Archive for May 2014
One more lament from Larissa…
Now that LARISSA TAKES FLIGHT: STORIES has officially launched you can read all of her adventures and musings in paperback form, but here’s an extra one for the weekend…
Larissa and Spring Cleaning
I don’t trust my mother’s new vacuum cleaner robot. It’s just one more way technology is covertly planning to make us dependent and take over the world. The solution is obvious, stay dirty, but my boyfriend doesn’t agree and hands me the mop while he takes up the toilet brush for our war against the bathroom, and I sigh but march after him because it was his house before it was mine and this is part of the pact of being in a relationship. .
I understand that there are germs I can’t see and dust mites could give me respiratory problems, but it’s hard to be concerned about the invisible. My boyfriend scrubs the bowl wearing yellow plastic gloves and says I could have said the same thing about the black plague. He’s researched the dangers of uncleanliness and tries to haunt me with tales of rats and influenza, but I say being too clean reduces your immunity to icky bacteria. Bacteria, along with technology, has always been plotting against us.
My boyfriend has a job in the produce department, which makes him feel ethically pure and lets him tell people when eggplant and tomatoes are on sale. He is used to the repetitive nature of cleaning, mopping up spills and footprints and putting out yellow signs to tell people the floor is wet, so if they slip they can’t sue the store.
I know the effort is useless. After I clean things will just get dirty again.
My boyfriend says it’s like those sand paintings monks do as the meditate, letting the grains slip through the fingers to form intricate mandalas that take half a day to create before they blow them away and form the next one. He says permanence isn’t the point, the point is the act itself, and he looks at me over the rims of his glasses like he thinks it’s my fault that I can’t find solace in mopping.
I never felt bad about dirt until my mother came to visit, because she guilted me into cleanliness like she did when I was a kid so I vacuum in a haze of remorse. Mom said I’d feel different about cleaning when I got older, I’d notice dirt like she did. That radar never kicked in, so I was born without it or mine is just defective. She loves my philosopher boyfriend, says we make a great couple, but I’m sure half of this is because he believes in brooms.
Another Larissa story (exclusive to my blog)
Less than two weeks before the official launch of Larissa Takes Flight: Stories, so here’s another one of her adventures to whet your appetite.
Larissa vs. the Refrigerator
Because my fridge is vindictive it dies with a half a chocolate cheesecake inside and I launch into a panic because there’s seventy bucks of food crammed in that white box, so I carry it in laundry baskets from apartment to apartment in the building, pleading for sympathy and fridge space (but please don’t eat the cheesecake). After an hour most of my provisions have found temporary lodging and I call the landlord in a culinary panic because I don’t think my fridge can be resurrected from the great electric beyond. I’m shrill enough so that she gives me permission to choose a new used fridge from the appliance store and she’ll check it out tomorrow, so I drive to the store with my philosopher boyfriend.
I know my grandma had an icebox when she was a kid, a cupboard cooled by a huge block of ice delivered twice a week, and there was a drip pan underneath to catch the melted water, but it was an age blossoming with innovation and my great-grandma was sick of drip pans. She wanted an electric fridge, but Great-Grandpa said they were too expensive and a waste. Great-Grandma did laundry for the local appliance salesperson and put the fridge on layaway, paid for it with piles of clean pants and starched shirts, then she had the man who lived five doors down install an outlet behind a wall calendar, so when the new fridge was delivered Great-Grandma hung the calendar on the handle and waited for Great-Grandpa to come home. He frowned at the new fridge’s electric hum, moved his cheese to the old icebox, and poured out the drip pan every day because he never gave into the future easily.

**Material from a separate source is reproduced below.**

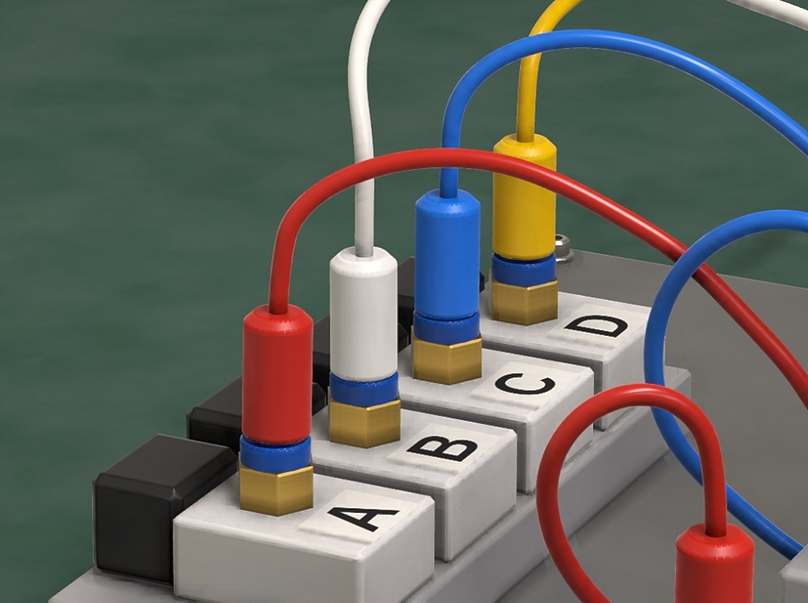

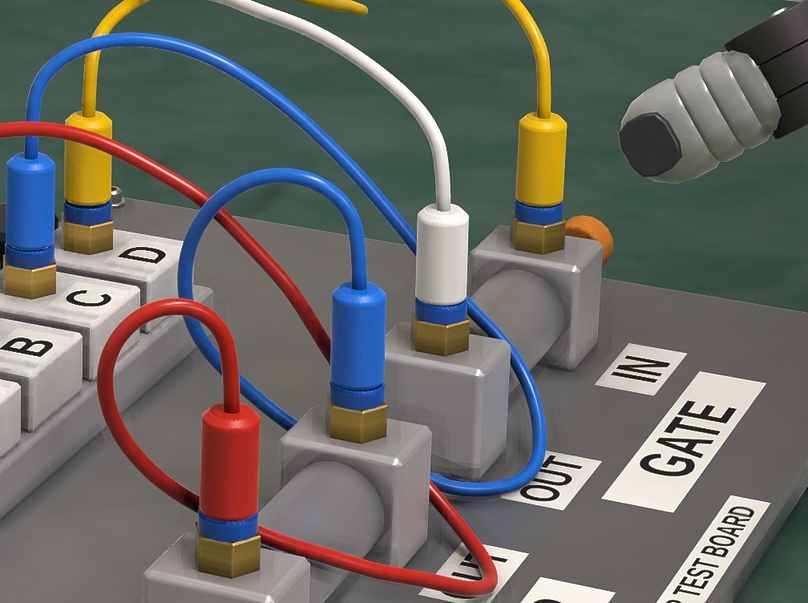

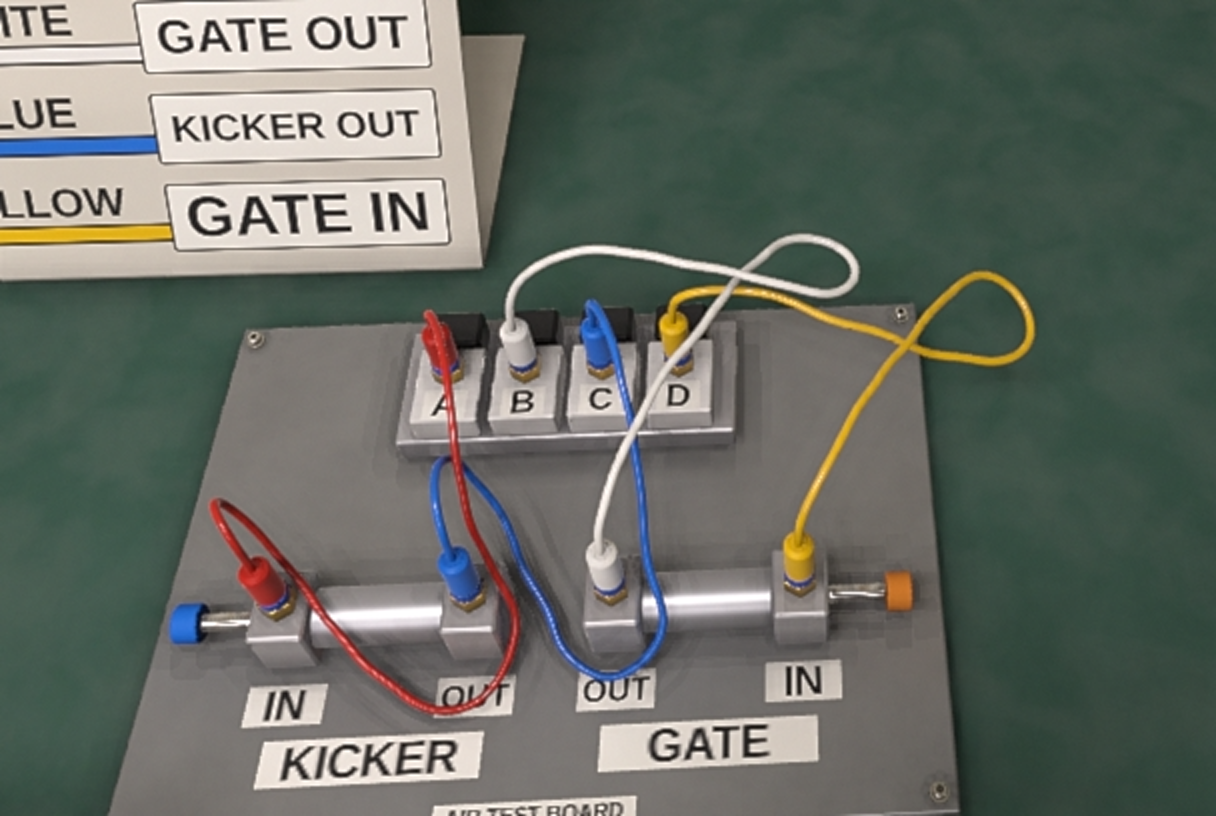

As we trudge the aisles of range tops and ovens, my boyfriend reminds me that keeping things cool is a luxury, and if I lived without electricity in a small Japanese fishing village this wouldn’t bother me, but I say if I lived in a small Japanese fishing village I wouldn’t know about cheesecake, I’d eat fish and rice and be lactose intolerant, and since I know about cheesecake I can’t very well forget it. My boyfriend rolls his eyes, but I’ll admit that normalcy depends on time and place, and this is why I didn’t have four kids by the age of twenty or die of cholera, but in one hundred years will people say I had it rough since they live underwater in glass bubbles that used to be New York City, looking up into the blue and dreaming of a piece of sky? But I shouldn’t be depressed as I choose my new used refrigerator, this is the price of living in this time and place and needing cheesecake. As my boyfriend and I drive home I know I don’t ask for much in the way of present luxuries, just the ability to open that door and eat last night’s cold pizza in peace.